O.K. - I'll tell you, since you're so interested.
It's tax.
Well, and Brexit, but I promised not to talk about that anymore.
Sorry.
The point, to which I was about to get before you interrupted, is that although we may reside in Jersey, we are certainly no tax exiles. This is, in fact, not only The Point, but a sore one to boot. What's made us so sensitive on the matter is that we've just been stiffed by the Jersey taxman.
Prior to That Whose Name Shall Remain Unspoken, our UK passports made the whole world our oyster. Well, Europe anyway. We could flit between Jersey, France, Spain, Portugal - anywhere in the EU - with impunity. Not now. Now we are limited to 90 days out of 180, and that is a right royal pain in the arse. To try to mitigate the effects of this, we decided to relocate from Jersey and make ourselves resident in a Schengen country before the transition period dribbled to an inconclusive end.
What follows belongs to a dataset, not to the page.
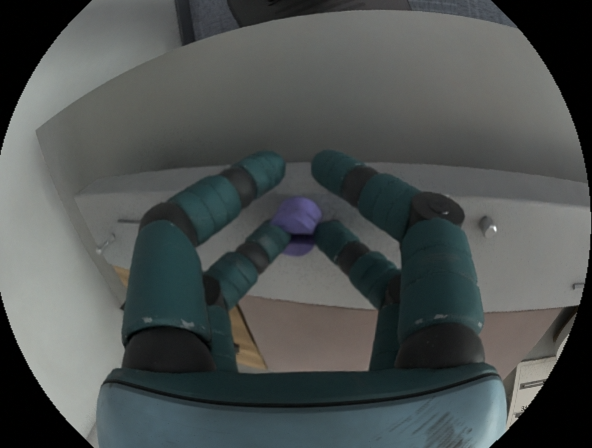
We chose Portugal, on the grounds that we had contacts there, spoke the language (to a degree), knew the culture (to a lesser degree) and the authorities seemed intent on facilitating, indeed encouraging immigration. After managing to vault the customary obstacle course of bureaucratic hurdles, we succeeded in getting our Portuguese residencias. You can't, however, be resident in two different places at the same time - a sort of bureaucratic interpretation of the Pauli Exclusion Principle. So, when I filled in my state of the art, digital, online, Jersey 2020 tax return, I looked at the question "Were you resident in Jersey throughout the year in question?" and ticked the box marked 'no'.
Several weeks later I received an electronic billet-doux containing our tax assessment. I casually flicked the file open, expecting the usual modest increase that had characterised earlier incarnations of this classic example of the official version of demanding money with menaces.
JESUS H. CHRIST!
HOW MUCH?!
It had more than doubled. How in the name of all that's holy did they manage to come up with that figure? Our pensions had increased by 0.9%. What possible justification could the grasping, avaricious bastards have for increasing our tax liability by 233% ?
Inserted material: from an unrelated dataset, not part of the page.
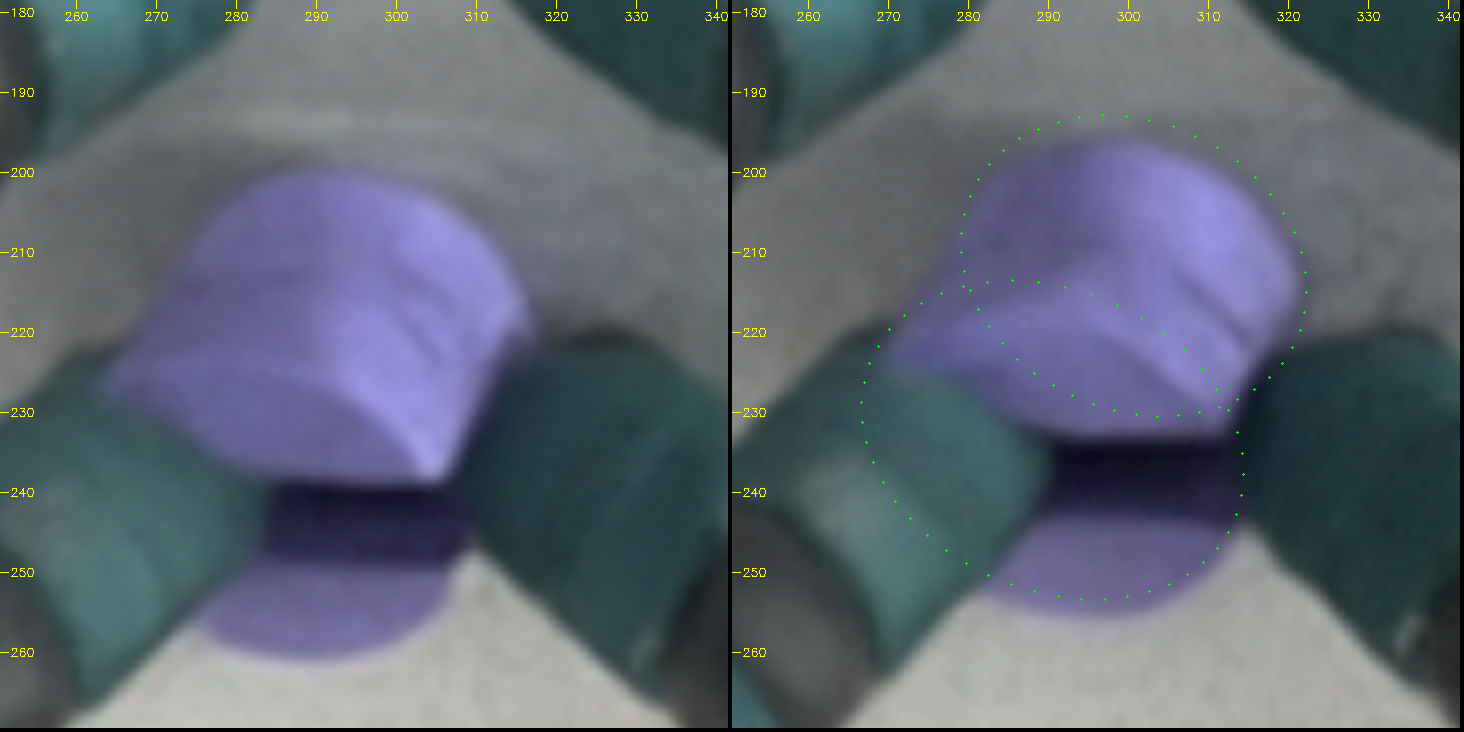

Find out in the next, unedifying, instalment of 'Open Your Wallet', coming soon to a computer screen near you.
Footnotes:
(1) The locals rarely refer to the place as 'Jersey', but usually call it 'The Island' (mentally capitalised).
(2) Delightful, though probably apocryphal story:
Lecturer: " If Mr Jagger can't get no satisfaction, then he must, perforce, get some satisfaction. In English, two negatives will make a positive, but two positives will never make a negative."
Student at back: "Yeah, Right!"
(3) Well, actually, I didn't - Liz did. But I took the order.
(4) © Name & address withheld. I'm still awaiting his permission to publish his coruscating hatchet-job on the blog.